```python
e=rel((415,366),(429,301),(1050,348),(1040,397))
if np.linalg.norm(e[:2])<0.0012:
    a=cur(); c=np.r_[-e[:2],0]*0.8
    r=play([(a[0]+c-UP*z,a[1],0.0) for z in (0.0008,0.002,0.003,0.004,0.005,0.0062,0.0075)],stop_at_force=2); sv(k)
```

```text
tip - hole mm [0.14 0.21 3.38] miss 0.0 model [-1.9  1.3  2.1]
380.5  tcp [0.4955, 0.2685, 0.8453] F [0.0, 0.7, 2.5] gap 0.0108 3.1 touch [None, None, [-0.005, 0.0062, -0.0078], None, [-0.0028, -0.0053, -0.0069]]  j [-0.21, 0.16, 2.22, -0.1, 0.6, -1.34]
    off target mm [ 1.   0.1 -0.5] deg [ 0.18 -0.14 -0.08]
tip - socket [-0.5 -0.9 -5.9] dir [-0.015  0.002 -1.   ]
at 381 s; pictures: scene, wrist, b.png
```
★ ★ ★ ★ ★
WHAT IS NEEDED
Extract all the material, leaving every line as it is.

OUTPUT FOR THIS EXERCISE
```python
e=rel((415,366),(429,301),(1050,348),(1040,397))
if np.linalg.norm(e[:2])<0.0012:
    a=cur(); c=np.r_[-e[:2],0]*0.8
    r=play([(a[0]+c-UP*z,a[1],0.0) for z in (0.0008,0.002,0.003,0.004,0.005,0.0062,0.0075)],stop_at_force=2); sv(k)
```

```text
tip - hole mm [0.14 0.21 3.38] miss 0.0 model [-1.9  1.3  2.1]
380.5  tcp [0.4955, 0.2685, 0.8453] F [0.0, 0.7, 2.5] gap 0.0108 3.1 touch [None, None, [-0.005, 0.0062, -0.0078], None, [-0.0028, -0.0053, -0.0069]]  j [-0.21, 0.16, 2.22, -0.1, 0.6, -1.34]
    off target mm [ 1.   0.1 -0.5] deg [ 0.18 -0.14 -0.08]
tip - socket [-0.5 -0.9 -5.9] dir [-0.015  0.002 -1.   ]
at 381 s; pictures: scene, wrist, b.png
```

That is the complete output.